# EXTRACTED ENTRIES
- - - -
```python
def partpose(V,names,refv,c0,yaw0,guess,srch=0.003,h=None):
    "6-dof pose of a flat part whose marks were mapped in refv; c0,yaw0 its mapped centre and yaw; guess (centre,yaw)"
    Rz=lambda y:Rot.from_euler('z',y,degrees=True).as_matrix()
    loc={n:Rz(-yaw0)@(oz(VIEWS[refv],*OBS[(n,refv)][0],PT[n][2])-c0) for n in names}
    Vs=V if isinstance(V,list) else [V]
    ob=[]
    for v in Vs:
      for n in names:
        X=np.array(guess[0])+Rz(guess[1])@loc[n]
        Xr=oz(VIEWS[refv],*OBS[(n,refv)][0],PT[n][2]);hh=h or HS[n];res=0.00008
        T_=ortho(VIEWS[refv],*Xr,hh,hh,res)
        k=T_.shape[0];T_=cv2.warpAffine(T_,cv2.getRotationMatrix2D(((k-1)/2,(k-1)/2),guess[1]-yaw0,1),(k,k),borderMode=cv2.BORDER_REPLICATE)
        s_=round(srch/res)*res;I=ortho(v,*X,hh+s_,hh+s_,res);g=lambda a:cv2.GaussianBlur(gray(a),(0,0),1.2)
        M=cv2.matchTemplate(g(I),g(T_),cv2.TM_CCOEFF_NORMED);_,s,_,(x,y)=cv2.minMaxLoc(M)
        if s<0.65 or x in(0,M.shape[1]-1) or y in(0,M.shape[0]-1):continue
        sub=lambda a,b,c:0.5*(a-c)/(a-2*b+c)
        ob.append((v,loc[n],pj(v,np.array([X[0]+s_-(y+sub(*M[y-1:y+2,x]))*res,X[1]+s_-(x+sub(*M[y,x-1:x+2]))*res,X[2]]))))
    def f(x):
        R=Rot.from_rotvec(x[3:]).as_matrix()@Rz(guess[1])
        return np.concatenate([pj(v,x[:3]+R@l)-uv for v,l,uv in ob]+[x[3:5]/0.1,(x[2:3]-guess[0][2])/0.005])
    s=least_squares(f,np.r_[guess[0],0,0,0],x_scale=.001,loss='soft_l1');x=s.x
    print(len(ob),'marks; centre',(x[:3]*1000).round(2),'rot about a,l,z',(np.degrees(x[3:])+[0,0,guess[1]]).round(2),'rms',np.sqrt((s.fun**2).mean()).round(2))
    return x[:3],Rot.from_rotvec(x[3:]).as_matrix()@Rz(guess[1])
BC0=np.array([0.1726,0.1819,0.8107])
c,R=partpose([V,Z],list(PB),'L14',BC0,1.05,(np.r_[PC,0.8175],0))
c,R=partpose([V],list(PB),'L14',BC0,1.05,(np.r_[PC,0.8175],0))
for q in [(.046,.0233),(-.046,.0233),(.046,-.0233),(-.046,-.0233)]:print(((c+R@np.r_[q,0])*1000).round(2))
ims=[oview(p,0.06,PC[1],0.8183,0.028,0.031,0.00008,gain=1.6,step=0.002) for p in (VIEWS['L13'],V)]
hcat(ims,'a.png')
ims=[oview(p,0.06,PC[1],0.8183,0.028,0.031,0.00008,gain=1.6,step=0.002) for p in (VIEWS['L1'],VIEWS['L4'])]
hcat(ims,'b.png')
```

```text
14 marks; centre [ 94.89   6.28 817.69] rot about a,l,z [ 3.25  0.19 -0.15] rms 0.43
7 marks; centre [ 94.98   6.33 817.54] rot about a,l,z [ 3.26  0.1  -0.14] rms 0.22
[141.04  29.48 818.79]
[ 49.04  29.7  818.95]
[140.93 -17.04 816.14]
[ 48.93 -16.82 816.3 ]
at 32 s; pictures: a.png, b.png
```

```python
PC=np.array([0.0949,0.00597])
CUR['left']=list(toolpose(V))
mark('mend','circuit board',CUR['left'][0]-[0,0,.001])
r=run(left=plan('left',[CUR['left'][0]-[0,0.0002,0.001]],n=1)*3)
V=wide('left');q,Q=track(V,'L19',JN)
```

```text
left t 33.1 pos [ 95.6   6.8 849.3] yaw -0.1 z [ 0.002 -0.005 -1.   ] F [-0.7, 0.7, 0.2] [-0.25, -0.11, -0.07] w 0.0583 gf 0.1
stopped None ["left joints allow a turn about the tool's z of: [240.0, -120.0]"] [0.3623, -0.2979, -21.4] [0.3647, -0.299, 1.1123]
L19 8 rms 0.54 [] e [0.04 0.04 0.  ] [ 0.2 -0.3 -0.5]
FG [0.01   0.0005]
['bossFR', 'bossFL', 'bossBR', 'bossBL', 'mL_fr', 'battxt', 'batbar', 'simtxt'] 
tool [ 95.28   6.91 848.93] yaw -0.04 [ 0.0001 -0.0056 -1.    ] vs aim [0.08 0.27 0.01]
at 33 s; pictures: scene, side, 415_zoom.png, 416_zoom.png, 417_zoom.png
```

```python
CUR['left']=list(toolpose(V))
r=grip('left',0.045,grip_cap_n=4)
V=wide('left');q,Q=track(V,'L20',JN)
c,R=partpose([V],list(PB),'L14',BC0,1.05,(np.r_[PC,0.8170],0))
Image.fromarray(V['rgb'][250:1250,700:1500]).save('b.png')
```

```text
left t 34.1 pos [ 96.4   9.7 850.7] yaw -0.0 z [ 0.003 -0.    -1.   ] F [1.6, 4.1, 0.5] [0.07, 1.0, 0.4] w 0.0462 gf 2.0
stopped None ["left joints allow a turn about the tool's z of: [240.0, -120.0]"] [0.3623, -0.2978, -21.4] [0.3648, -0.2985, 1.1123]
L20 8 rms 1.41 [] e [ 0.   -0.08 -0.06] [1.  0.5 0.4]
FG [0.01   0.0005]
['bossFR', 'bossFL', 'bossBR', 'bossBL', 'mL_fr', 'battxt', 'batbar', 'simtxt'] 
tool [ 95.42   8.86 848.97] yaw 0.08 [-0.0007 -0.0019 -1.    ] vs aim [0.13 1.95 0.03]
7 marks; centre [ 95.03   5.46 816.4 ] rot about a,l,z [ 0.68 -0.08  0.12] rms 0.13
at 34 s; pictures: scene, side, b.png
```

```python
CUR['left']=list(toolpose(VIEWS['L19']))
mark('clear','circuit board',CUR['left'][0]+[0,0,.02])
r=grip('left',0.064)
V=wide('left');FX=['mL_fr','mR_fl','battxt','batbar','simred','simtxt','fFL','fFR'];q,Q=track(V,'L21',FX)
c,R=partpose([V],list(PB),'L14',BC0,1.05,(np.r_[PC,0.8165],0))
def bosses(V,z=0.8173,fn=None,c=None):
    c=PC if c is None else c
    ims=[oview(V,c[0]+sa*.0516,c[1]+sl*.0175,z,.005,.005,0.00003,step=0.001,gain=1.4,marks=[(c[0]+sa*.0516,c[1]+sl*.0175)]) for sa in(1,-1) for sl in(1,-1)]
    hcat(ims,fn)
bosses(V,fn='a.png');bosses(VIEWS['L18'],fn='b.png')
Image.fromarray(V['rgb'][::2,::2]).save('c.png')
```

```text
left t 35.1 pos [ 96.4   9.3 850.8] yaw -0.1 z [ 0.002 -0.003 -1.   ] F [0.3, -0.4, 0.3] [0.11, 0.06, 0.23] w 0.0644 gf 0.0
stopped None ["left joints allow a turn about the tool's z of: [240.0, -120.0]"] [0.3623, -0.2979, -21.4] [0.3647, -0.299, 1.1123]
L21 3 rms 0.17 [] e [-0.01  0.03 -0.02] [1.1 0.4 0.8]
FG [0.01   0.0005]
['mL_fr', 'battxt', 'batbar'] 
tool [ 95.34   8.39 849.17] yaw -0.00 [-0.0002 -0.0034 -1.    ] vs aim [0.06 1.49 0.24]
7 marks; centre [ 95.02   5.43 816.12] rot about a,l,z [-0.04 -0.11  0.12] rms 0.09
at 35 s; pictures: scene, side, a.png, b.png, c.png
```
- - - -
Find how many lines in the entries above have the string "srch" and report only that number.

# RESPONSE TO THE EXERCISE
2